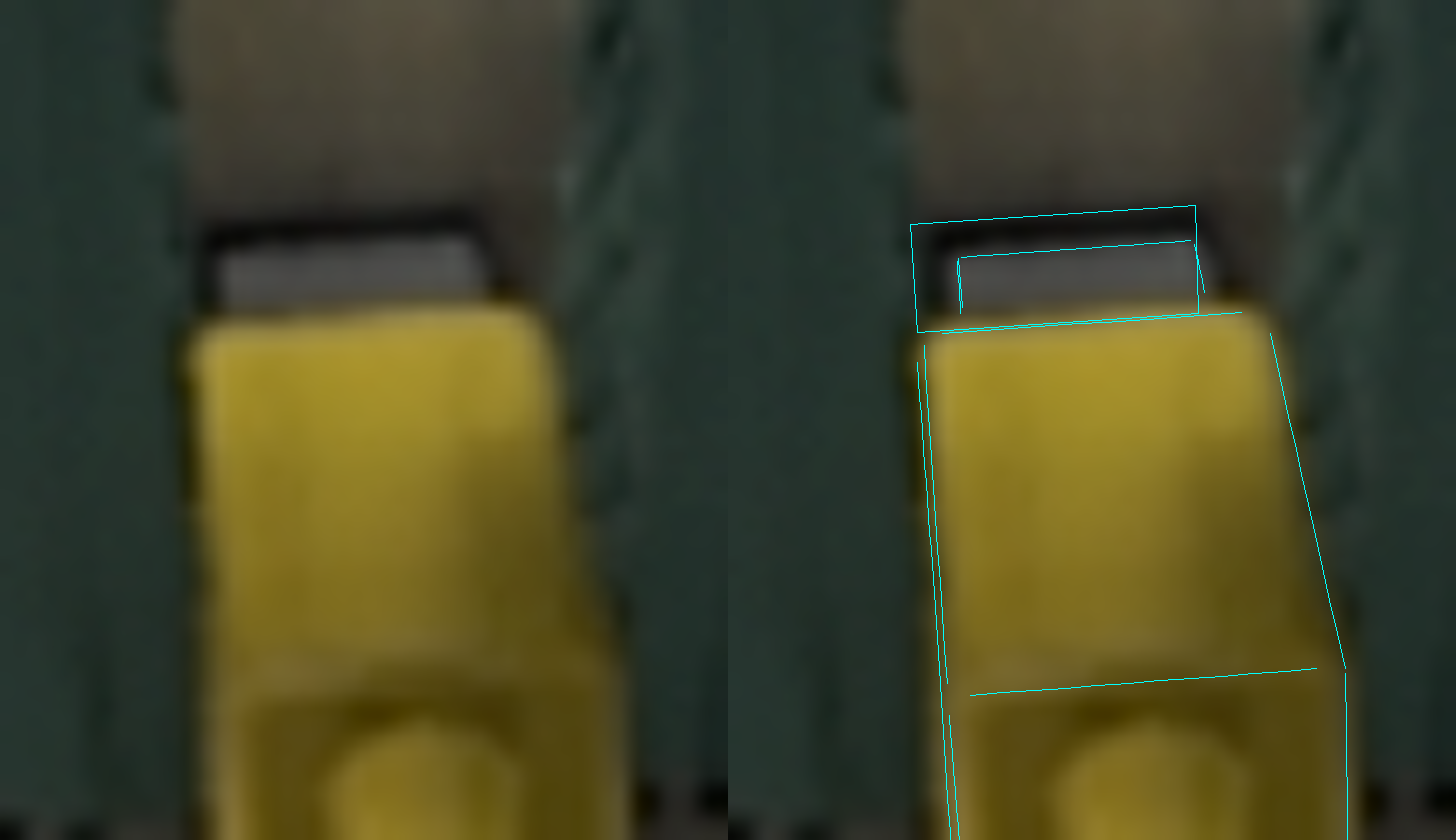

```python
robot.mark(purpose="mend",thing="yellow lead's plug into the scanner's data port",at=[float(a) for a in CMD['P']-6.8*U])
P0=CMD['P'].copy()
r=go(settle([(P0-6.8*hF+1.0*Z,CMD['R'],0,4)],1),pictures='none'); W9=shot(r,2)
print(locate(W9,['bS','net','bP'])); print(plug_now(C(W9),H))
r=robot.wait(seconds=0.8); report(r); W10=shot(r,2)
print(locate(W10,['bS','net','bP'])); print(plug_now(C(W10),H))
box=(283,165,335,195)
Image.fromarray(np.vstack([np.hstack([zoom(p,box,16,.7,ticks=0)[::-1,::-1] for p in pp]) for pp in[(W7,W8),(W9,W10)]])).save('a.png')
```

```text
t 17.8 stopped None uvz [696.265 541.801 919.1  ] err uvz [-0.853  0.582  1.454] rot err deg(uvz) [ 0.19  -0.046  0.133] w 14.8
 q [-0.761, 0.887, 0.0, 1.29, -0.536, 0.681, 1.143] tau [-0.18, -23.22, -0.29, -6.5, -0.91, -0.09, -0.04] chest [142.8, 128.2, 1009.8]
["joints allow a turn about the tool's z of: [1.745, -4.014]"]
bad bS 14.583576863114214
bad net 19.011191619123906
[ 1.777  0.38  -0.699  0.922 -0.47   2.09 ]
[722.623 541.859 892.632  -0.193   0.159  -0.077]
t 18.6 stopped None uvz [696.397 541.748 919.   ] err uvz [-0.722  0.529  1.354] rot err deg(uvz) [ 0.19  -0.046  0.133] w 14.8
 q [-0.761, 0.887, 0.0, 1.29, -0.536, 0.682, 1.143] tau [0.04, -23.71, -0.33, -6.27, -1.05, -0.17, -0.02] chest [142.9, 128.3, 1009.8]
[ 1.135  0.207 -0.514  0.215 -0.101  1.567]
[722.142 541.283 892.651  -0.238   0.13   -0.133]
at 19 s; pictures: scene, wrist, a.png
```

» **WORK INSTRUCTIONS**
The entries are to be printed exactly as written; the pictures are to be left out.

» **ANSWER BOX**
```python
robot.mark(purpose="mend",thing="yellow lead's plug into the scanner's data port",at=[float(a) for a in CMD['P']-6.8*U])
P0=CMD['P'].copy()
r=go(settle([(P0-6.8*hF+1.0*Z,CMD['R'],0,4)],1),pictures='none'); W9=shot(r,2)
print(locate(W9,['bS','net','bP'])); print(plug_now(C(W9),H))
r=robot.wait(seconds=0.8); report(r); W10=shot(r,2)
print(locate(W10,['bS','net','bP'])); print(plug_now(C(W10),H))
box=(283,165,335,195)
Image.fromarray(np.vstack([np.hstack([zoom(p,box,16,.7,ticks=0)[::-1,::-1] for p in pp]) for pp in[(W7,W8),(W9,W10)]])).save('a.png')
```

```text
t 17.8 stopped None uvz [696.265 541.801 919.1  ] err uvz [-0.853  0.582  1.454] rot err deg(uvz) [ 0.19  -0.046  0.133] w 14.8
 q [-0.761, 0.887, 0.0, 1.29, -0.536, 0.681, 1.143] tau [-0.18, -23.22, -0.29, -6.5, -0.91, -0.09, -0.04] chest [142.8, 128.2, 1009.8]
["joints allow a turn about the tool's z of: [1.745, -4.014]"]
bad bS 14.583576863114214
bad net 19.011191619123906
[ 1.777  0.38  -0.699  0.922 -0.47   2.09 ]
[722.623 541.859 892.632  -0.193   0.159  -0.077]
t 18.6 stopped None uvz [696.397 541.748 919.   ] err uvz [-0.722  0.529  1.354] rot err deg(uvz) [ 0.19  -0.046  0.133] w 14.8
 q [-0.761, 0.887, 0.0, 1.29, -0.536, 0.682, 1.143] tau [0.04, -23.71, -0.33, -6.27, -1.05, -0.17, -0.02] chest [142.9, 128.3, 1009.8]
[ 1.135  0.207 -0.514  0.215 -0.101  1.567]
[722.142 541.283 892.651  -0.238   0.13   -0.133]
at 19 s; pictures: scene, wrist, a.png
```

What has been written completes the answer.